In judging any schoolbook, we must ask whether the writers have
presented their material competently: If a student were to use
this book, would he be able to assimilate the material that the
writers have chosen to present?
For The Web of Life, the answer is yes. I suspect
that a reasonably bright student could read a chapter of this
book and then pass a test, even if he hadn't been present when
his instructor covered that chapter in the classroom. (He could
pass the same test if he had read the appropriate articles in an
encyclopedia, but he probably would describe both experiences as
"bohhh-ring.")
Now we must ask two more questions: Is the material in this book
meaningful and current? Is it the kind of material that a
high-school student should be learning in a biology course today? For
The Web of Life, the answers are no and no.
In the front of the book, on pages xiv and xv, the writers say
that The Web of Life teaches "Big Ideas," and they tell
the student to "Build a framework of biology by learning and
connecting these Big Ideas." This introduces a list of the "Big
Ideas," each of which will reappear, in a box, in the body of the
book. There are 92 such "Big Ideas," but some of them aren't so
big. Does anyone actually imagine that the big ideas of biology
include things like "Ferns have vascular systems and reproduce by
means of spores" or "Annelids are wormlike animals with a
segmented body" or "A healthy immune system requires a healthy
lifestyle"?
To make matters worse, these writers have missed the biggest
ideas of all. They don't recognize that science is a process --
a process characterized by intellectual discipline, by
controversy, by the continual honing of thought, and by the
reconsideration of accepted facts and theories. They don't show
the student how a pet theory or hypothesis can be destroyed by a
single observation.
Instead, the writers are committed to following old, obsolete
approaches and to repeating old, obsolete information. Why do
they still present genetics in the same way that was common
several decades ago? Why do they continue to present Mendel's
work as the very model of a modern scientific inquiry, even
though -- as Fisher and Wright amply demonstrated in the 1920s --
Mendel's experiments were seriously flawed? (What really makes
Mendel's work exciting and important is that his interpretations
have persisted and have been abundantly confirmed, although his
procedures were imperfect.) And why do these writers continue to
present a long-outdated account of dominance and recessiveness?
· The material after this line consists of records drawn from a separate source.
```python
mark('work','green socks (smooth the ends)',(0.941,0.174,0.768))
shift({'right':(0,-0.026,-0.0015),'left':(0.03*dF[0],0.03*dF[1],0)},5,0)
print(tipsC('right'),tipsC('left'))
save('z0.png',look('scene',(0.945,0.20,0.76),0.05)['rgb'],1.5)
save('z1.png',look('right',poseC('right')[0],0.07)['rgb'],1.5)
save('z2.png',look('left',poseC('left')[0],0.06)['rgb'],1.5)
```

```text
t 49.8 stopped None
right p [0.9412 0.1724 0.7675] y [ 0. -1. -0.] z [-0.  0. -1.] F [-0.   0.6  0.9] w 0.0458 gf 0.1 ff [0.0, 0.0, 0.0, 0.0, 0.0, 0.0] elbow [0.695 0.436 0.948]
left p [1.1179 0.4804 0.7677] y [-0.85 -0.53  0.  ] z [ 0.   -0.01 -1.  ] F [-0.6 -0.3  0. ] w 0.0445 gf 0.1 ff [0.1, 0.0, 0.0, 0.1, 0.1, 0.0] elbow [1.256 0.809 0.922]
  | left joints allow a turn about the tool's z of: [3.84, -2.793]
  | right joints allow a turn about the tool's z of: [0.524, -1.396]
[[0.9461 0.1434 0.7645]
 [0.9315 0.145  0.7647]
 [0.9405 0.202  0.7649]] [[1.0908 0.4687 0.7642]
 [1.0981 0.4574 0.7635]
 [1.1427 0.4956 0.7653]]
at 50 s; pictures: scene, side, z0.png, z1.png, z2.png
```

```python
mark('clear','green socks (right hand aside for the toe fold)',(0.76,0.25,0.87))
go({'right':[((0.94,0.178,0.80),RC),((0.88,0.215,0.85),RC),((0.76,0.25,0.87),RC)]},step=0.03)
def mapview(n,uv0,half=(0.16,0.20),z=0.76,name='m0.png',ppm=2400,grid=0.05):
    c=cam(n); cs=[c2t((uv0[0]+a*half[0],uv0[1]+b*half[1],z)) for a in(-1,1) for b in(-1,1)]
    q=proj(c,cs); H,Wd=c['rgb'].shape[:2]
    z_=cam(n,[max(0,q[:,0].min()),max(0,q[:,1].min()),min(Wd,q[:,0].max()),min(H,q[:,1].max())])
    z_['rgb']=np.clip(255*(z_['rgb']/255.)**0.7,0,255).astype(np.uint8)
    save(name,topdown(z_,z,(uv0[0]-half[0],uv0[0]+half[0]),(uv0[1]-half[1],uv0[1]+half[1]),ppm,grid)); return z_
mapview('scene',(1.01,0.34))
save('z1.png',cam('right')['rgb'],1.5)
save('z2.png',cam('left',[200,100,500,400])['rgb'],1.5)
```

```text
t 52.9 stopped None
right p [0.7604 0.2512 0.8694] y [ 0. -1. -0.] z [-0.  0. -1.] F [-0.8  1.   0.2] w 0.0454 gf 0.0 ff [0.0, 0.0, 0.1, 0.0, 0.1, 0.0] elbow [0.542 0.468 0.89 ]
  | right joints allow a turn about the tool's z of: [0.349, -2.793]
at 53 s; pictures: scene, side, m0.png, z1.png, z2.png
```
Why do they fail to interpret those phenomena at a molecular
level, in terms of the presence or absence of gene products?
Evolution, as presented in The Web of Life, is a process
in which natural selection continually fine-tunes adaptations,
but the important and exciting changes occur only when there are
large, rapid modifications of the environment. This is
insufficient for explaining what we actually observe in nature.
The "Mechanisms of Evolution" (pages 242 and 243) are said to be
divergence and convergence and coevolution, along with adaptive
radiation to fill empty habitats. To me, those seem to be some
of evolution's consequences, not its mechanisms.
Evolution's mechanisms include natural selection, mutation, the
subdividing of populations, and the flow of genes between
populations, as well as random events that alter the frequencies
of alleles. In The Web of Life, these are buried in a
section on the Hardy-Weinberg principle. During the past 40
years, extensive studies of non-Darwinian mechanisms of evolution
have yielded some exciting and wonderful results, but students
will not read about them in The Web of Life.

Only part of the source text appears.